Une biographie croisée autour d'un duo politique qui a marqué l'Histoire de France. Essentiel pour comprendre leur dynamique et les valeurs qui les a lié pour l'éternité.


Une biographie croisée sur deux figures emblématiques de la France du XX siècle
 

André Malraux - Charles de Gaulle : une histoire, deux légendes, Alexandre Duval-Stalla, Folio, 2016 (2008)

Il est 11 heures du matin, le mercredi 18 juillet 1945, au ministère de la Guerre, rue Saint-Dominique, à Paris.

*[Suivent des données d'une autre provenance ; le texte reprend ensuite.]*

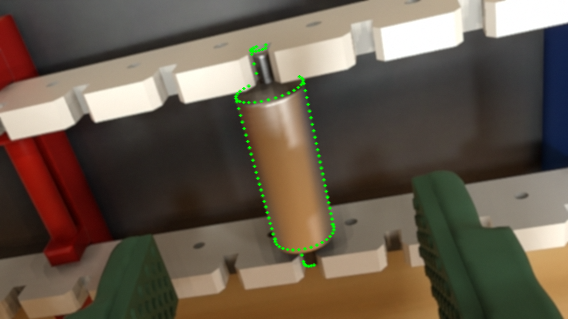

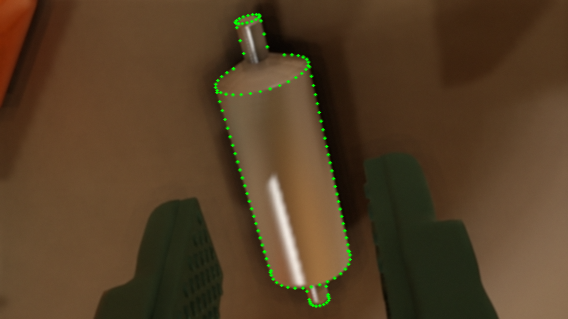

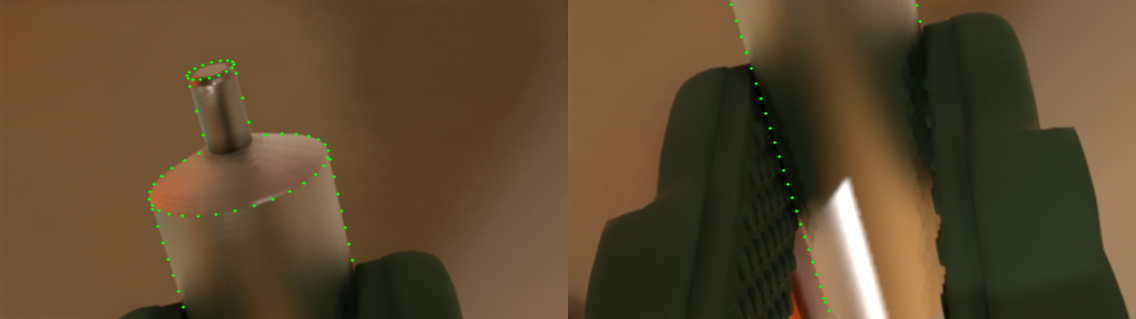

Deux légendes se font face : le chef de la France libre et la figure mythique de l’écrivain engagé dans la lutte antifasciste de l’entre-deux-guerres. Leur première rencontre n’a pas été une évidence. Elle a même été tardive. Débute alors une amitié indéfectible sur les hauteurs pendant plus de vingt-cinq années.

Une lecture captivante et intimiste de deux hommes qui ont fait la France.

 

Alexandre Duval-Stalla est avocat et président de l’association « Lire pour en sortir », une association qui met la lecture au cœur de la réinsertion des personnes détenues en France. Il est également l’auteur de trois biographies croisées : André Malraux - Charles de Gaulle : une histoire, deux légendes (2008), Claude Monet - Georges Clemenceau : une histoire, deux caractères (2010) et François-René de Chateaubriand – Napoléon Bonaparte : une histoire, deux gloires (2015). À bien des égards, ces livres au concept plus que pertinent lorsqu’il s’agit de présenter des duos, des couples presque, qui ont marqué l’Histoire de France représentent une formidable découverte pour qui souhaite se familiariser avec des figures majeures de notre pays.


Dans l’ouvrage qui occupera cette chronique, André Malraux - Charles de Gaulle : une histoire, deux légendes, l’auteur nous entraîne aux côtés de deux personnages emblématiques du XXe siècle qui ont posé, chacun à leur manière,  les fondations de ce que nous connaissons aujourd’hui comme la Vème République. Avec une clarté et une pédagogie bienvenue tant le XXème siècle a été d’une complexité rare, ce livre explore avec finesse et profondeur les relations complexes, les convergences intellectuelles et les collaborations politiques de ces deux hommes d'exception. À travers une analyse détaillée et des anecdotes savamment choisies, Duval-Stalla réussit à lever une partie du voile qui entoure le fonctionnement de ce couple unique en son genre : un homme politique d’exception, héros de la France : Charles de Gaulle ; et un homme de lettres à la culture et à l’inspiration inépuisables : André Malraux. 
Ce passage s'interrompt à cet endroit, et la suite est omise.